Hermès designer Nadège Vanhee also found a new space. Vanhee is a classic Parisian cool woman — statuesque, with a coy manner and a talent for wearing red and orange. She is extraordinarily intelligent and feels deeply — things worth pointing out in a fashion review because you want a bit of her in the clothes. Her collections at times have been self-consciously cool, not quite capturing the essence of her and her house — the latter of which is the most unconsciously cool thing in Paris, and maybe even the whole world. Every brand wants to be Hermès (even Demna’s hit bag, the Rodeo, is a visual pun on the Birkin), but no one can replicate their particular wit nor their desirability.

These clothes were cool because they foregrounded those qualities — warmth of spirit and desire.
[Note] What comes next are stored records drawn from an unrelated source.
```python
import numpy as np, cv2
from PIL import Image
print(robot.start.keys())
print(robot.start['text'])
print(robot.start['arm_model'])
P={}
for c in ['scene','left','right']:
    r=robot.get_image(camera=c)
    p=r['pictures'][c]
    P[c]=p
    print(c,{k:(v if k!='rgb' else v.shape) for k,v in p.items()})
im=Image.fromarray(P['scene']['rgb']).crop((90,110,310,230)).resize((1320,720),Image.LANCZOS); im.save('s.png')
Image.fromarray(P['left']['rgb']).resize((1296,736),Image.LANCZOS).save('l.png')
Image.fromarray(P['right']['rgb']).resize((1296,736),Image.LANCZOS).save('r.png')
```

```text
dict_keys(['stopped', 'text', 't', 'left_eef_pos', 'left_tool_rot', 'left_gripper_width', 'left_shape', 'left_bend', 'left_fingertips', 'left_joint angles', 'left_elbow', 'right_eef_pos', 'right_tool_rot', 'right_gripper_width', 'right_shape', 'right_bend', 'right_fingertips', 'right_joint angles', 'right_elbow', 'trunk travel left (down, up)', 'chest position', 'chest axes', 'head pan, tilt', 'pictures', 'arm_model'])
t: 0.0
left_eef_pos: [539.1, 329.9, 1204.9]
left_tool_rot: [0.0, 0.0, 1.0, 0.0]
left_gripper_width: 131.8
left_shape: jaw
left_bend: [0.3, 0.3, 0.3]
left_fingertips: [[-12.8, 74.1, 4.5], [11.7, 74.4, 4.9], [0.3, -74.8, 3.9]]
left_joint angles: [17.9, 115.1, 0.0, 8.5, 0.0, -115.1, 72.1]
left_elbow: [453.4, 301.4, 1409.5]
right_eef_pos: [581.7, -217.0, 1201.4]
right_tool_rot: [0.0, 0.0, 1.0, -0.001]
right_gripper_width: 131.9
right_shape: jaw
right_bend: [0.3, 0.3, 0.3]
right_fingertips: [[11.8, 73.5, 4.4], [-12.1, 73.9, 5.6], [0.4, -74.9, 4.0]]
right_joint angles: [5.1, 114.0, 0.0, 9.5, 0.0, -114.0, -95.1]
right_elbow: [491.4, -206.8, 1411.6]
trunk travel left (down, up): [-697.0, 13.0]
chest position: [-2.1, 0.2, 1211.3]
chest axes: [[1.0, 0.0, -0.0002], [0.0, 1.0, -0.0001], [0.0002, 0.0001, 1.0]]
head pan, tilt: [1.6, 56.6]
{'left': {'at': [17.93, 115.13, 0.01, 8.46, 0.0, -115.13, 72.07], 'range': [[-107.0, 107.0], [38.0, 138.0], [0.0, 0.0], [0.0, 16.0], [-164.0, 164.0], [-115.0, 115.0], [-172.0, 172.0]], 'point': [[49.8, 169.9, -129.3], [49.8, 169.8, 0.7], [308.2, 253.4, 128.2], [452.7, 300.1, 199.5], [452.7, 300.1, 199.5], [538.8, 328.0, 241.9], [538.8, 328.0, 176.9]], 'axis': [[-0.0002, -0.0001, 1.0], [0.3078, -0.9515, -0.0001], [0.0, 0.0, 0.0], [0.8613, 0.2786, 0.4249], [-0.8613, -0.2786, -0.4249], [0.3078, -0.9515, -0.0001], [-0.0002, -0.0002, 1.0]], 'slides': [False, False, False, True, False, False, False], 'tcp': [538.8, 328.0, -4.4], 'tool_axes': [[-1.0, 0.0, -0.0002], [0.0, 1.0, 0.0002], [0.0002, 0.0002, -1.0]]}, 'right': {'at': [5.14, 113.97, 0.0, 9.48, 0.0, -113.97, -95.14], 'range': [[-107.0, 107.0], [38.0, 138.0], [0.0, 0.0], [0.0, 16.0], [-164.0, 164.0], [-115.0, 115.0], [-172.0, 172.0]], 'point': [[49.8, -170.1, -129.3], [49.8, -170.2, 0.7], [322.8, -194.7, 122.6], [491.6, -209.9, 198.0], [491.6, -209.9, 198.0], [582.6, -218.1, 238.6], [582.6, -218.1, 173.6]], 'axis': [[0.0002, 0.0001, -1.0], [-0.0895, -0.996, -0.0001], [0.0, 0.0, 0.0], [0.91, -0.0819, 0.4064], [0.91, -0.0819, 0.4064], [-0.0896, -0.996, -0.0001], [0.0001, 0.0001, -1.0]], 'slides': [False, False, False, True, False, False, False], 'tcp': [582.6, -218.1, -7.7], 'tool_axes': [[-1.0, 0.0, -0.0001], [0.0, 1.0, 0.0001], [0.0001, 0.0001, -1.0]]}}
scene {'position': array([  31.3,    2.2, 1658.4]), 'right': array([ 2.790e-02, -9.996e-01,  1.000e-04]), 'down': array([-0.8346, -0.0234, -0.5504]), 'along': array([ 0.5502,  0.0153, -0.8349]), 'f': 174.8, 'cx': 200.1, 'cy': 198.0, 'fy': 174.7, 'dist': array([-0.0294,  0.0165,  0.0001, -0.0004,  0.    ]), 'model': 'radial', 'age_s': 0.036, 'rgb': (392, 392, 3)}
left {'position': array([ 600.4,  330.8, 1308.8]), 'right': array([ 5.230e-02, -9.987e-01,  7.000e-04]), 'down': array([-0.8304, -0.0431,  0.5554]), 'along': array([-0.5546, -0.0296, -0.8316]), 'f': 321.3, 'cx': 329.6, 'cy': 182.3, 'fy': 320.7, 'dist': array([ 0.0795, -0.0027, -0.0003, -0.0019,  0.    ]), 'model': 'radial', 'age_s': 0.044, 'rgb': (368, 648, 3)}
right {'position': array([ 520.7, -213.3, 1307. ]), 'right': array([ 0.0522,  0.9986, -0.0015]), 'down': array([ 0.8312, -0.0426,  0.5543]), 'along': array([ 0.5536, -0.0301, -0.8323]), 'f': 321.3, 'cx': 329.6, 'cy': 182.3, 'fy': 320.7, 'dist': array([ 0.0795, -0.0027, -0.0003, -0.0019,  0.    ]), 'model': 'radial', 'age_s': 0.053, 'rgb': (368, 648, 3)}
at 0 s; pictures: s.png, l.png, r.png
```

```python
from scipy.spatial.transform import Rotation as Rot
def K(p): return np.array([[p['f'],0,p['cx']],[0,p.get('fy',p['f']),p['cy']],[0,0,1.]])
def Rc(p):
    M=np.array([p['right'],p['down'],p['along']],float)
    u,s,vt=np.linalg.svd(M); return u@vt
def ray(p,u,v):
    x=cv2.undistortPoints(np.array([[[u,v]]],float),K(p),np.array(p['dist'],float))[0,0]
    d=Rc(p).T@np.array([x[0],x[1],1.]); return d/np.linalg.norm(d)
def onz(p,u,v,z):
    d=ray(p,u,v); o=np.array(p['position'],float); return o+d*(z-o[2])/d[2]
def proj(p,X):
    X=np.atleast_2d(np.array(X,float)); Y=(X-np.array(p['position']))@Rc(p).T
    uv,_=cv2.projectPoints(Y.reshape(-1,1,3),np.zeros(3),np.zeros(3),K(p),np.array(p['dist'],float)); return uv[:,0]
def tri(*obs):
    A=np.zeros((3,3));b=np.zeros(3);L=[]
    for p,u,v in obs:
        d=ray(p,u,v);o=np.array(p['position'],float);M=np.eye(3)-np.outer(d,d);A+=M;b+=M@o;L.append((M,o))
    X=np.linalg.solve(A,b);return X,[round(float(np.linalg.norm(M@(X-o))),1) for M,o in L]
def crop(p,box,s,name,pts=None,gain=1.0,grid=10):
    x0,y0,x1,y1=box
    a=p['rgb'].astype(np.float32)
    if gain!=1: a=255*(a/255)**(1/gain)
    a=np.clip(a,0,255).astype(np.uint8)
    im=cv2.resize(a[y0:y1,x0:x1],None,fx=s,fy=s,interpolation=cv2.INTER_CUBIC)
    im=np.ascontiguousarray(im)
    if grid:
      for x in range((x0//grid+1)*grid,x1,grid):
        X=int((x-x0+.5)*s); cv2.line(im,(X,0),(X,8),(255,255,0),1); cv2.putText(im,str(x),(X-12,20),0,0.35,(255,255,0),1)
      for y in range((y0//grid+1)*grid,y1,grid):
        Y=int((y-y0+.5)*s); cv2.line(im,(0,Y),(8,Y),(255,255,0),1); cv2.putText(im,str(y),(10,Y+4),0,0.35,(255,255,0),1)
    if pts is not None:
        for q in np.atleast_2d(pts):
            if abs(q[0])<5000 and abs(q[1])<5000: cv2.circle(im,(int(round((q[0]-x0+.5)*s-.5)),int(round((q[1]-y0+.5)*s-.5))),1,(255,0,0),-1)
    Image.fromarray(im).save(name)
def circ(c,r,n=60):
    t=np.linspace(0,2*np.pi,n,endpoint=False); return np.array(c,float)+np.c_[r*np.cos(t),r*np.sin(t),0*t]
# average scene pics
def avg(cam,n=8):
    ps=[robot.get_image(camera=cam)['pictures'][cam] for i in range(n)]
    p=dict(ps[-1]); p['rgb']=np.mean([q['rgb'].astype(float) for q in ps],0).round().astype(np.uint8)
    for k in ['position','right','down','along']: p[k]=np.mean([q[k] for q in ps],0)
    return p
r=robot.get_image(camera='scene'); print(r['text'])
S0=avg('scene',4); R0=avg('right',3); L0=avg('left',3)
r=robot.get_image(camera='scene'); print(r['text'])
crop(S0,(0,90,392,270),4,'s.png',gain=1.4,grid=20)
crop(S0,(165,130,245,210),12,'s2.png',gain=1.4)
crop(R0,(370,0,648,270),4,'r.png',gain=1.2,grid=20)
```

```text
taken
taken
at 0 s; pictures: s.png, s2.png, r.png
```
A rain shower took place in the middle of the runway, and models walked nonchalantly around it. What’s a little rain to her? And the clothes — leathers in the most delectable butters, bordeaux and blacks, with big broad shawl collars, worn with fitted leggings and trousers that were tight in the hottest way. The clothing was aggressive but completely composed — a killer combo.

You can’t talk about creativity in Paris without talking about Rick Owens, the only designer daring to be sensitive, or perhaps it’s that he’s sensitive enough to be daring. The colors of his show were staid, sad: sharp capes and bodysuits in taupes and clay browns, gowns in a faded pink, like the color of an unreturned kiss, and knits in the gentlest sigh of blue-green. He showed the collection in his Paris home, a temple to preservation and the beauty of decay. It was an extraordinary act of gracious intimacy. He is, without a doubt, our finest living American designer, and one of the best in Paris — a Madame Vionnet who, with empathy, shows us another way to live, to find ourselves, to feel.